Perhaps Walter can explain how this sanitised account of Zimbabwean history explains the Mugabe capitalist regime's continuing, relentless assaults on that country's working class, urban poor and farmworkers (see the link below from 2005)? Does he really believe that the country's vast majority of workers and urban dwellers are simply agents of imperialism? If not, is not the Zim workers' movement entitled to resist that regime? Should we not heed the views of the Zimbabwean socialists and the organised workers' movements in Zim? Should we not offer them our solidarity, while at the same exposing the hypocrisy and double standards of Western governments seeking to expoit the situation for their own ends?

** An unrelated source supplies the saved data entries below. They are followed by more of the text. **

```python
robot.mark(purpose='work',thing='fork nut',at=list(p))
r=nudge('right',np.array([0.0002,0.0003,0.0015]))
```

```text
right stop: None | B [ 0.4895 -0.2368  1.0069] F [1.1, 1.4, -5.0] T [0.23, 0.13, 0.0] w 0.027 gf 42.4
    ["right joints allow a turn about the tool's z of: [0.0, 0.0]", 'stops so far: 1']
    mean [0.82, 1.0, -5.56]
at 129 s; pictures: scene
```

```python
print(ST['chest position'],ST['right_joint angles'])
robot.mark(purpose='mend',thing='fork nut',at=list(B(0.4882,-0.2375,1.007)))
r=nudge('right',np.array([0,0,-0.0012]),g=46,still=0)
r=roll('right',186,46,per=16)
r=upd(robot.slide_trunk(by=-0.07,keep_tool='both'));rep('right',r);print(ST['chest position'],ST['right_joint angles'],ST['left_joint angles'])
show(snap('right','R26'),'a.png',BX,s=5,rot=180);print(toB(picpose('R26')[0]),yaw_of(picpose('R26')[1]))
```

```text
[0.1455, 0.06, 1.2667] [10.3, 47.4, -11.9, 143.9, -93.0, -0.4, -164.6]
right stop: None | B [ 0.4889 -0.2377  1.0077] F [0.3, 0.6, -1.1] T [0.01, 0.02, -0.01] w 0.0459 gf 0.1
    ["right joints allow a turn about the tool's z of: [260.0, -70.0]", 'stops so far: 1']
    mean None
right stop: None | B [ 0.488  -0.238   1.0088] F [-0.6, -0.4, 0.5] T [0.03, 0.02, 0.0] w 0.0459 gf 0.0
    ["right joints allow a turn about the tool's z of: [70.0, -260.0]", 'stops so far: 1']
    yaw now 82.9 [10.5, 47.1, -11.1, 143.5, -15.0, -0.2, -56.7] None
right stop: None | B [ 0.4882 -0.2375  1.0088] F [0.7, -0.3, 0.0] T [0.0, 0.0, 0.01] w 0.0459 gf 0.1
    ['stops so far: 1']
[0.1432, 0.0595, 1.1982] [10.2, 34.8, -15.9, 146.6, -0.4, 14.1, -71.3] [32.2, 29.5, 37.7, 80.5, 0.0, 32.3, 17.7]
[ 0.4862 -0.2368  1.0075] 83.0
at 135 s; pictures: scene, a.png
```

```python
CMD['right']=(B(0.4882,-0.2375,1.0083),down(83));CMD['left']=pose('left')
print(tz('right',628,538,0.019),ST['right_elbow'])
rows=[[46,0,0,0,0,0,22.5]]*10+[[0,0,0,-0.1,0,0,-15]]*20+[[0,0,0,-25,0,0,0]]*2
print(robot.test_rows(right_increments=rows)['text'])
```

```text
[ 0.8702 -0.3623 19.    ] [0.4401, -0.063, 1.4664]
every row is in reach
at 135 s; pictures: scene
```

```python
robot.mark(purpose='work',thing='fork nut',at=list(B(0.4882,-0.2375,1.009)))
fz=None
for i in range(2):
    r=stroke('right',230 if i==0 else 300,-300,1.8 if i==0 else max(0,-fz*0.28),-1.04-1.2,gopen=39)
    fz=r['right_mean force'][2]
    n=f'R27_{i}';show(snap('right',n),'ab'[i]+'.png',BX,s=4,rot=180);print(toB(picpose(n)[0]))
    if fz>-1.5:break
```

I'd again urge Walter and others to read Dale McKinley's 2000 & 2001 articles on the true nature of the Mugabe regime at http://www.greenleft.org.au/2000/404/23768 & http://www.greenleft.org.au/2001/441/26463

Norm.

**********

Zimbabwe’s authoritarian capitalist government, headed by President Robert Mugabe, has unleashed a massive wave of police brutality and destruction in an attempt to terrorise the country’s fiercely anti-government urban working class and other poor city dwellers.

Thousands of riot police have invaded working-class urban townships in the dead of night, looting and torching small traders’ market stalls, roadside “tuckshops”, carpenters’ workshops, and arresting and fining anybody suspected of “informal” economic activities. The wave of repression began in mid-May, reached a crescendo in late May and has continued into June.

Police are also evicting tens of thousands of backyard lodgers and impoverished residents of urban “squatter camps”. Families’ homes and meagre personal possessions have been bulldozed, leaving them without shelter from southern Africa’s frosty winter nights. According to the Combined Harare Residents Association, more than half of Harare’s 3 million residents live in makeshift housing.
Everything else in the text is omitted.